The Stephen Foster songbook was a staple of my childhood. My mother sitting at the old Hardman baby grand, sang "Camptown Ladies" and "O Susanna" and "Old Black Joe." But times change and Foster was pushed to the sidelines years ago. Too racist, too sentimental, too 'soft'. It's undeniable that the lyrics of many of his songs are reprehensible.
Now we're enjoying a Stephen Collins Foster Revival and Festival in our very own home. It began with the discovery of the "American Dreamer" cd that Thomas Hampson recorded in 1992. Hampson, opera lovers will know, is the world champion of living baritones, and in this cd, he does Foster proud -- to the inventive accompaniments of Jay Ungar and Molly Mason. No question but that Foster was a truly superb melodist -- with a long string of songs that would have gone double-platinum, if there had been such a thing, in pre-Civil War America.

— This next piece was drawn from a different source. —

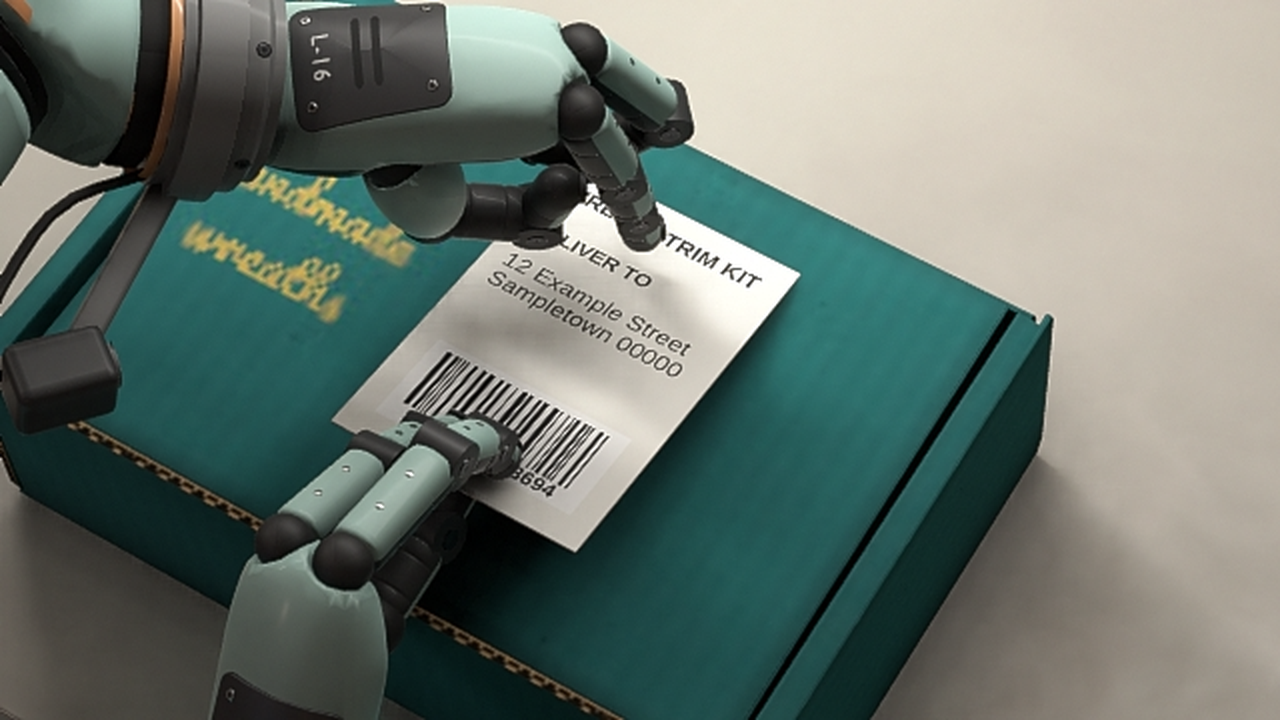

Hampson sings the Foster songs as if they're Schubert lieder, but there's another recent cd, "Beautiful Dreamer" -- a "tribute album" in which Suzy Bogguss, John Prine, Allison Krauss, Mavis Staples and a bunch of excellent lesser-known (to me) but wonderful musicians lay into these tunes with enthusiasm and verve. Who would have guessed the "Beautiful Dreamer" was country before country was cool? Pure country.
Foster was a better melodist than poet. Often his lines are awkward and time-bound and mawkish, but occasionally he hits the nail on the head. I like "beautiful dreamer, queen of my song"; I think that "slumber my darling the birds are at rest" is fine, but a succeeding line in the same song -- "thy pillow shall sacred be" -- is bad beyond ordinary bad; "weep no more, my lady" is positively Shakespearean and "all the world is sad and dreary/ every where I roam" is well-rooted in the medieval contemptus mundi tradition; "long may the daisies dance the field, frolicking far and near" is far too pseudo-Wordsworthian for my palate. Foster's best lyric, in my view, is "Hard Times Come Again No More" -- "'Tis the song, the sigh of the weary/ Hard times, hard times, come again no more/ Many days you have lingered, around my cabin door/ Oh! hard times, come again no more." It's inspired, heartfelt, and eternally pertinent -- and also, wedded to an excellent melody. "Hard Times" was not known to me in the days of my youth -- more's the pity.
Old guy, maybe a bluesman, bottle of hooch in a brown paper bag, sits on a bench in the middle of the night, downtown, playing air-sax, nodding. Young fellow comes by, cheerful, asks him, "Crosstown buses run this way?" Blues guy looks up, pauses for a second, and then drawls, "Doo--dah, doo-dah."